Bei der Berliner Industrie- und Handelskammer (IHK) löste der Wirtschaftsbericht verhaltene Reaktionen aus. Das wachsende Bruttoinlandsprodukt sei zwar erfreulich. „Ein Wermutstropfen ist aber die rote Laterne bei der Arbeitslosenquote, damit können wir uns nicht zufrieden geben“, sagte IHK-Sprecher Bernhard Schodrowski. Ein Mindestlohn sei allerdings der falsche Weg, um Langzeitarbeitslose wieder im ersten Arbeitsmarkt zu integrieren. Diese Auffassung teilt die Vereinigung der Unternehmensverbände in Berlin und Brandenburg (UVB). „Arbeitslose müssen jetzt systematisch in reguläre Beschäftigung vermittelt werden“, sagte UVB-Hauptgeschäftsführer Christian Amsinck. Menschen mit Qualifizierungsdefiziten sollten betriebsnah weitergebildet werden.

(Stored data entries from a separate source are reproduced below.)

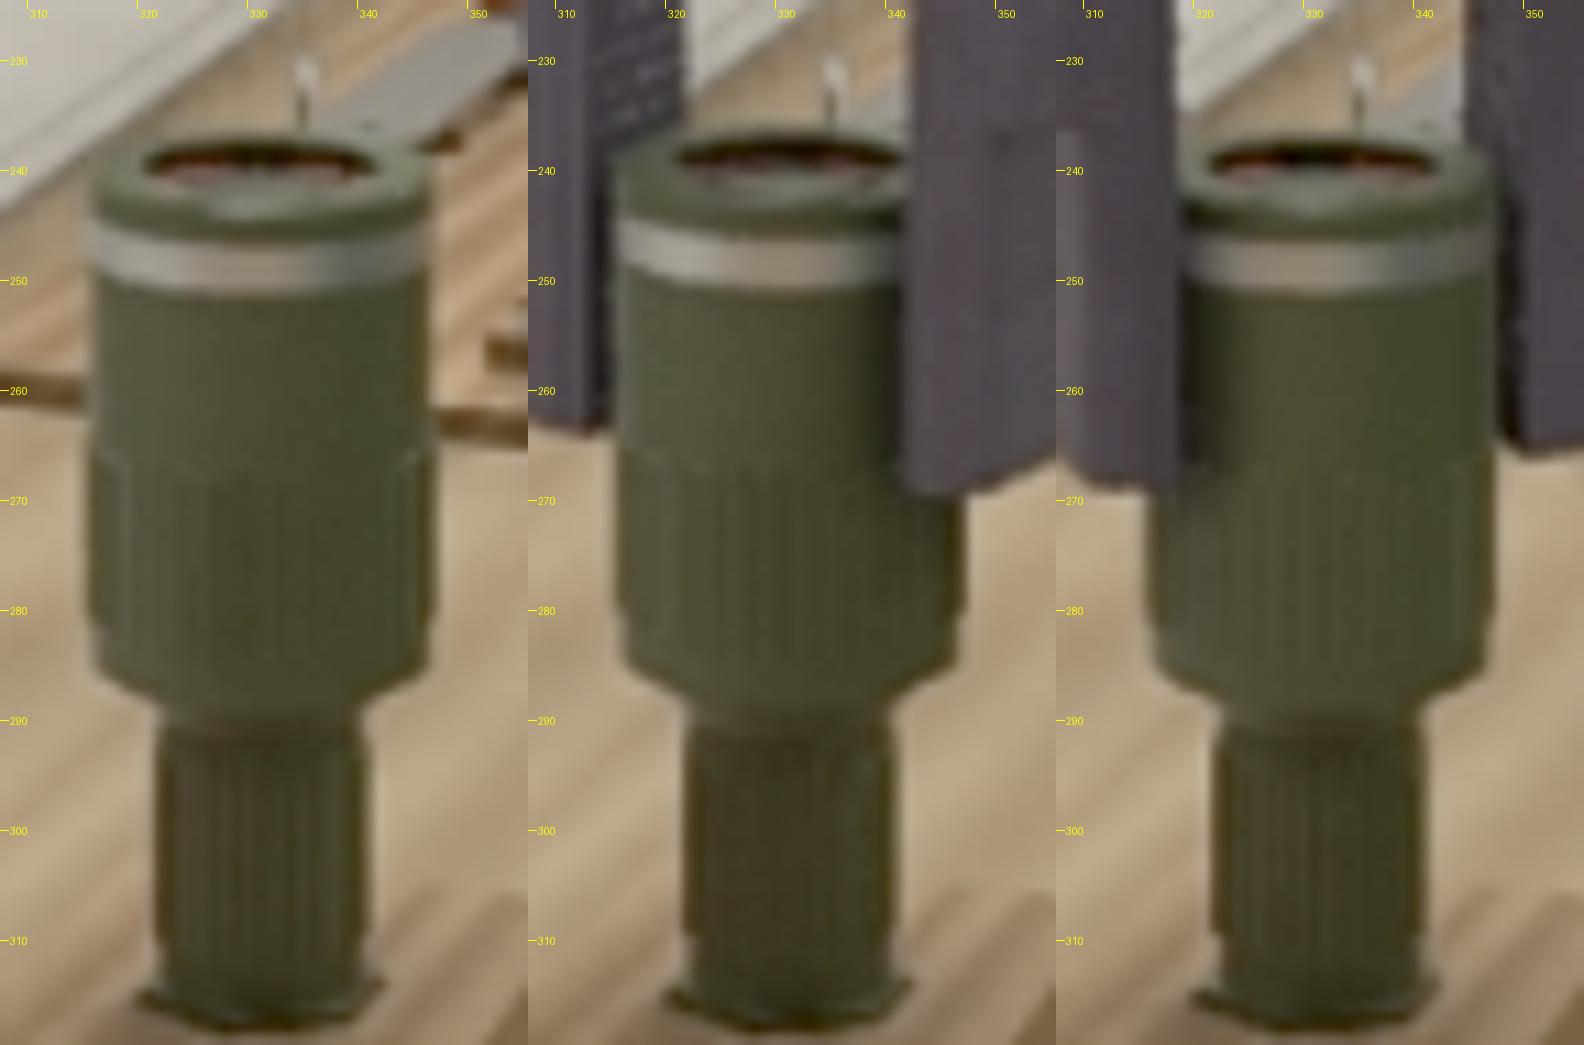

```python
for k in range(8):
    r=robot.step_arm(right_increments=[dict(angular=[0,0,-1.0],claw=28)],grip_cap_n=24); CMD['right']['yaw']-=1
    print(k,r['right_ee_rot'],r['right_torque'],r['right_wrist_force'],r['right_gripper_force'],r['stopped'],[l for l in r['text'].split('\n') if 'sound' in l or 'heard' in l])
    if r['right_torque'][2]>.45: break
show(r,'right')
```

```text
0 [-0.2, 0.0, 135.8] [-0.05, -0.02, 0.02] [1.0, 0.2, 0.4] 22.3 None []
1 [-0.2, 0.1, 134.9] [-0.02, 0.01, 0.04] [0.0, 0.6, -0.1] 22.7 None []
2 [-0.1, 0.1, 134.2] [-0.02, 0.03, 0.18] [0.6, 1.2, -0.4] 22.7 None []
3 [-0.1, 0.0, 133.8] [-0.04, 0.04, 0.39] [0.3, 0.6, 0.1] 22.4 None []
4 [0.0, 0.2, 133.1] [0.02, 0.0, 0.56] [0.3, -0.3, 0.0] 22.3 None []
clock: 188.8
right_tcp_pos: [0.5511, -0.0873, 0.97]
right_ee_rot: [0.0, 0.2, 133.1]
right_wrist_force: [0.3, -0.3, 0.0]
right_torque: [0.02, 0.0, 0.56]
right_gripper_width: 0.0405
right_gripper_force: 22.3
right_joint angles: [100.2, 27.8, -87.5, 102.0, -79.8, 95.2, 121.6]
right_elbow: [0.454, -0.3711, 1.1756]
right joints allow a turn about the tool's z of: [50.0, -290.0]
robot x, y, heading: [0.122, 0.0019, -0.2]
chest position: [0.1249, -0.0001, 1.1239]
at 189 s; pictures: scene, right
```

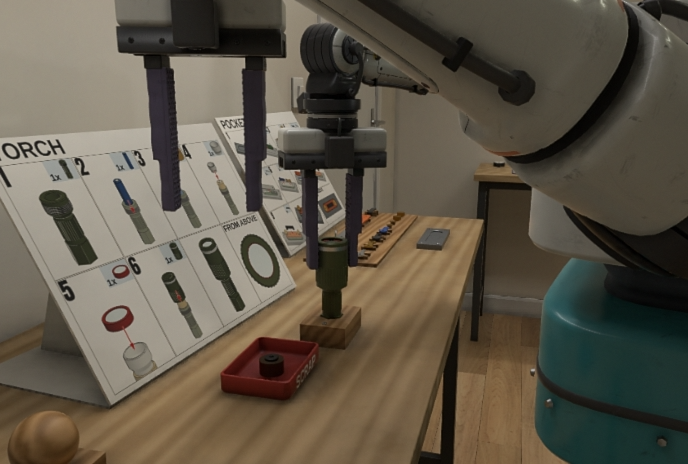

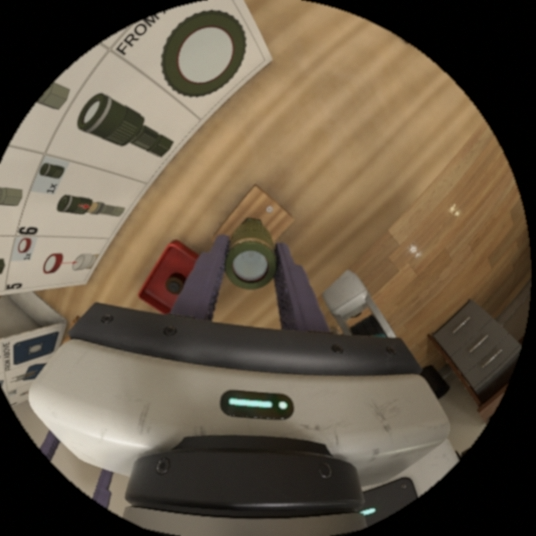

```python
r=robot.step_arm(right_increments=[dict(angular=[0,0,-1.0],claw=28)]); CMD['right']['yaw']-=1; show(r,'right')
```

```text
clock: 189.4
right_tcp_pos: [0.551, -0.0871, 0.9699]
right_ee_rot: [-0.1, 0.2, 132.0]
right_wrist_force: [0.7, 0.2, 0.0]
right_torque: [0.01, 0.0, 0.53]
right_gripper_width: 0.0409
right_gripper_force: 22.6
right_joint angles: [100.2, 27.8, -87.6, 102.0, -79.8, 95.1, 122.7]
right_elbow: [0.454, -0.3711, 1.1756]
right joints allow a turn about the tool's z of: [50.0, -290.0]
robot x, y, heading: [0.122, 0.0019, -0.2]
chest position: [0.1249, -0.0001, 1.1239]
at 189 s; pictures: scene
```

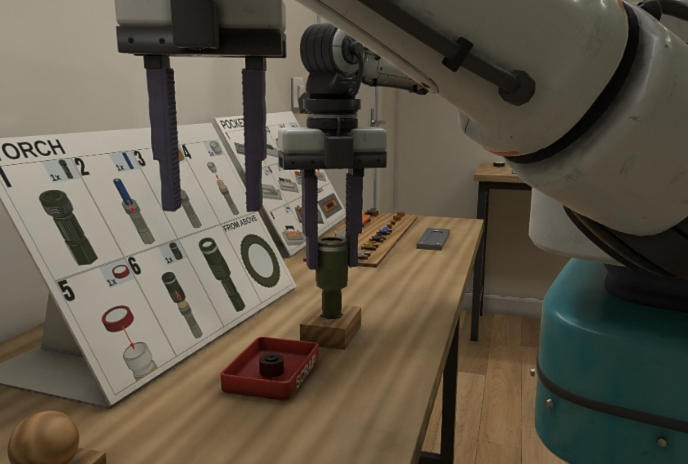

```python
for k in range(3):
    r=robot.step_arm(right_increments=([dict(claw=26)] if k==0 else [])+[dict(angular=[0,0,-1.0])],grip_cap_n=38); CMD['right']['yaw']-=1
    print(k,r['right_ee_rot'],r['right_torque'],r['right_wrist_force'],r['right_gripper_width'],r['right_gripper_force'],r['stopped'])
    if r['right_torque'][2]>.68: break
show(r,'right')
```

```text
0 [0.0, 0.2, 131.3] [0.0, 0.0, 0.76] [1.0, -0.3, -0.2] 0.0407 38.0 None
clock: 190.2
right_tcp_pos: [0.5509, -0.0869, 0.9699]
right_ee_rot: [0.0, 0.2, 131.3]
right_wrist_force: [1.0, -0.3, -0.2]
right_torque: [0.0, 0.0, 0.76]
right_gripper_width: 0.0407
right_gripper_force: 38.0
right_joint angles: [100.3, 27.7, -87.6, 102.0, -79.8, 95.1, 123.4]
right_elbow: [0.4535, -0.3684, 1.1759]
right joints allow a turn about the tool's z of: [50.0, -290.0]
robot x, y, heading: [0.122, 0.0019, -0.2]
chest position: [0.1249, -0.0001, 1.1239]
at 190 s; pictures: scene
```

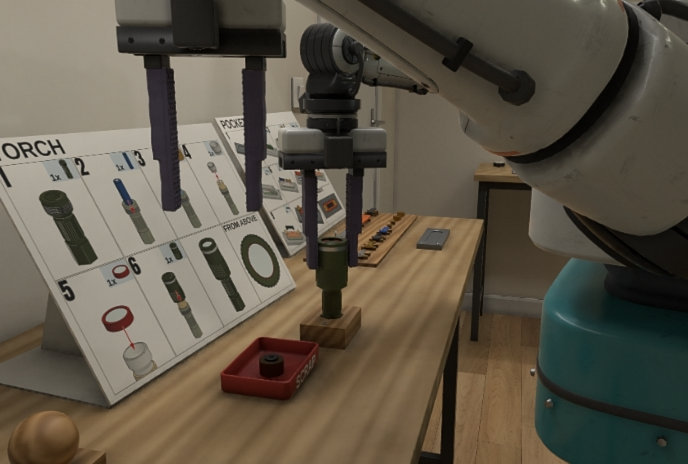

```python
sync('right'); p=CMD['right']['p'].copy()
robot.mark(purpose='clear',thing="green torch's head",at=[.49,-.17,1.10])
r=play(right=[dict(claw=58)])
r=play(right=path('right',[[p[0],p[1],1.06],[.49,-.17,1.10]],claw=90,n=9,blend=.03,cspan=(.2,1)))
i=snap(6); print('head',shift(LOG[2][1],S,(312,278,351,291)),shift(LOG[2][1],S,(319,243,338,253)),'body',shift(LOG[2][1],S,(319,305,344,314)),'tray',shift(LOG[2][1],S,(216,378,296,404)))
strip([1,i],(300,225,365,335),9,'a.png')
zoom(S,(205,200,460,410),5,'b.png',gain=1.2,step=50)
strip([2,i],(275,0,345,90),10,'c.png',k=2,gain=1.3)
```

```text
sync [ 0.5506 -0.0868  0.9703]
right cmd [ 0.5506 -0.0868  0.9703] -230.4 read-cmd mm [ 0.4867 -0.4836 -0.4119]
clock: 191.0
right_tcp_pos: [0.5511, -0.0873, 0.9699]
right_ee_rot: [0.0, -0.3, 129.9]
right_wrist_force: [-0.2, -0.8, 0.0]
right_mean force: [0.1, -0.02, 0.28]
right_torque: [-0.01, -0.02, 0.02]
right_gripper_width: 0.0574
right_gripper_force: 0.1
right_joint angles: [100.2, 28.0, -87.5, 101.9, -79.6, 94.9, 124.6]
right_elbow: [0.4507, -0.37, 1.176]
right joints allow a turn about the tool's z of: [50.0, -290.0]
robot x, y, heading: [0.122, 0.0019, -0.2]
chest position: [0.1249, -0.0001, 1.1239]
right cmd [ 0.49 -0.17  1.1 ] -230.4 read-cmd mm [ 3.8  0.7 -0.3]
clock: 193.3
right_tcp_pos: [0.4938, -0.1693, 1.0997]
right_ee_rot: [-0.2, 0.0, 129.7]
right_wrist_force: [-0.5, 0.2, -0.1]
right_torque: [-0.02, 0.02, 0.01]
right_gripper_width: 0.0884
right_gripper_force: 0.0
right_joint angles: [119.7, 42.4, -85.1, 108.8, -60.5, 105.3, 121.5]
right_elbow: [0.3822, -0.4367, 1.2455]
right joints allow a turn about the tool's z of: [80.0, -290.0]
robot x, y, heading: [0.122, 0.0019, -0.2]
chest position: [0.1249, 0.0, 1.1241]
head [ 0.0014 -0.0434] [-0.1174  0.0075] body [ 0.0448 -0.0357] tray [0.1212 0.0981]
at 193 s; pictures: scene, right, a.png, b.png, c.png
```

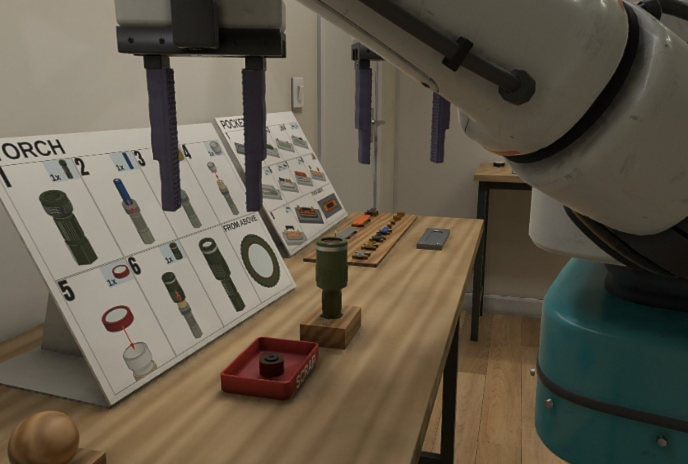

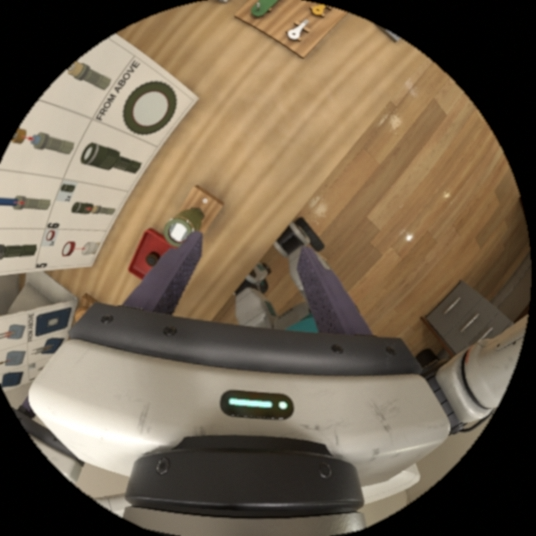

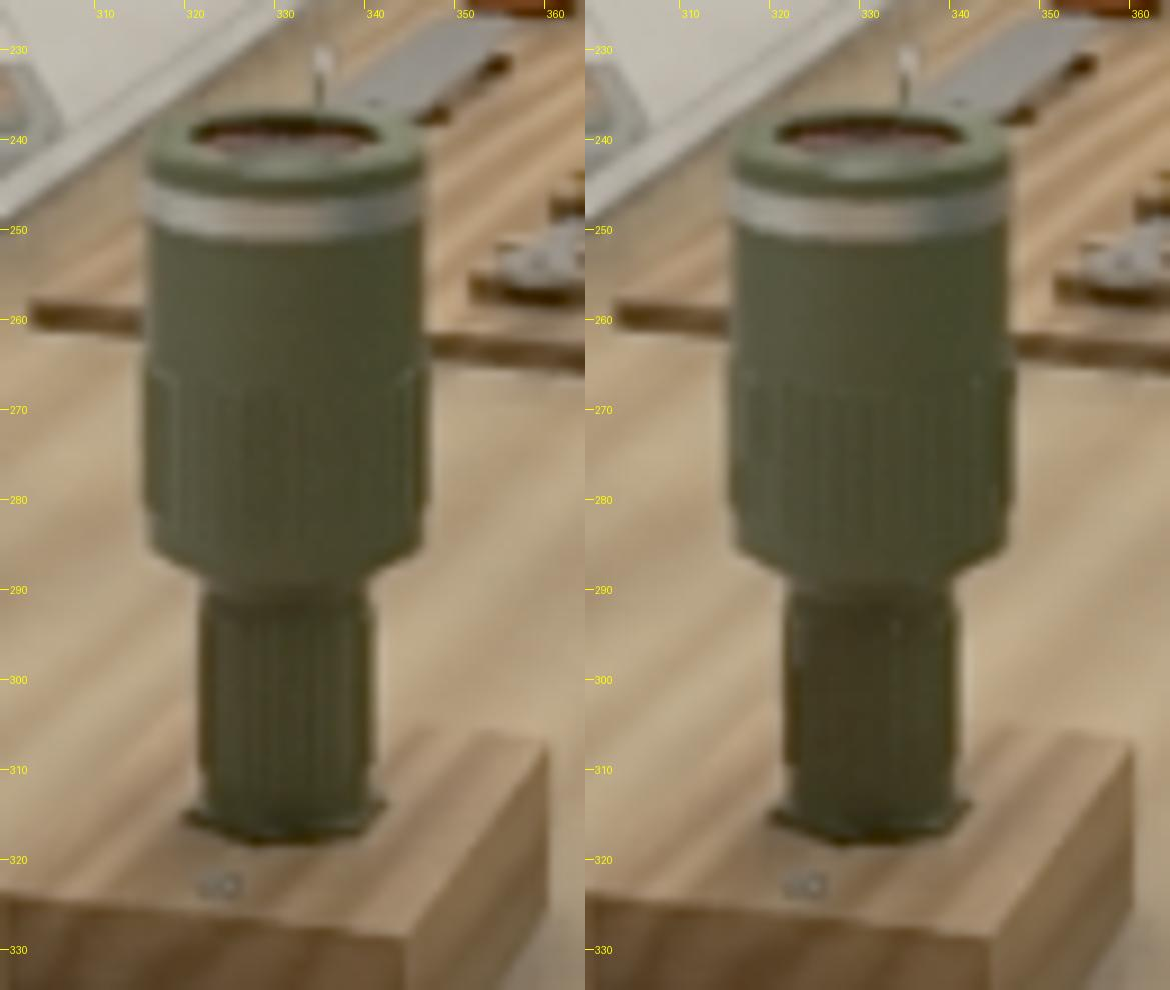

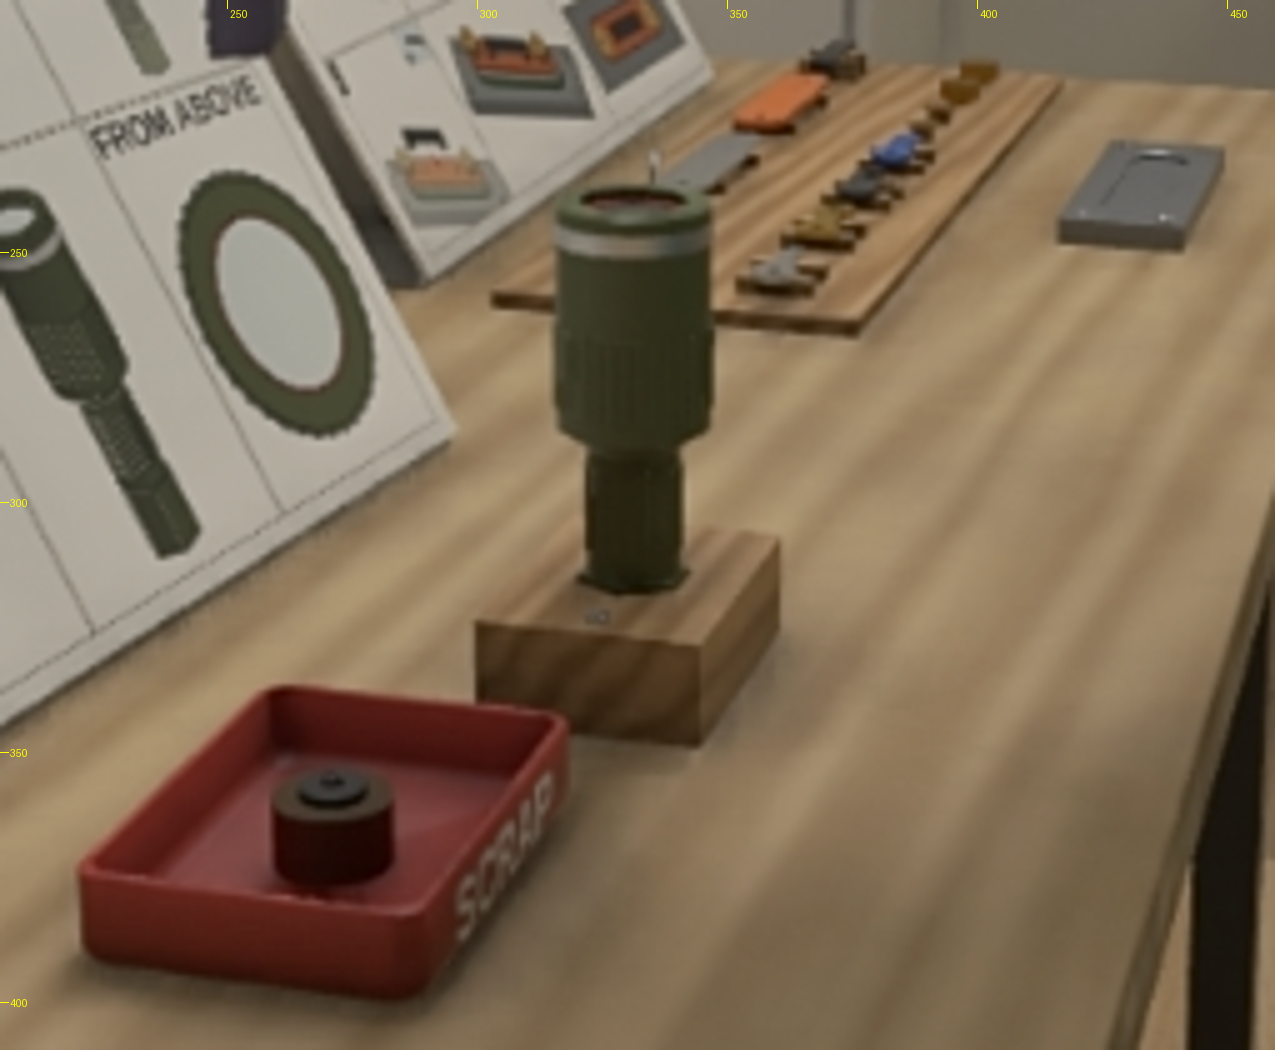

Die Berliner FDP sprach von einer „rot-roten Schreckensbilanz“. Sie kritisierte vor allem das Festhalten am ÖBS. „Wer seinen Tunnelblick auf zweite Arbeitsmärkte richtet, verliert reale Unternehmen, die nachhaltige Arbeitsplätze schaffen, und deren Bedürfnisse aus dem Blick“, sagte FDP-Fraktionschef Christoph Meyer.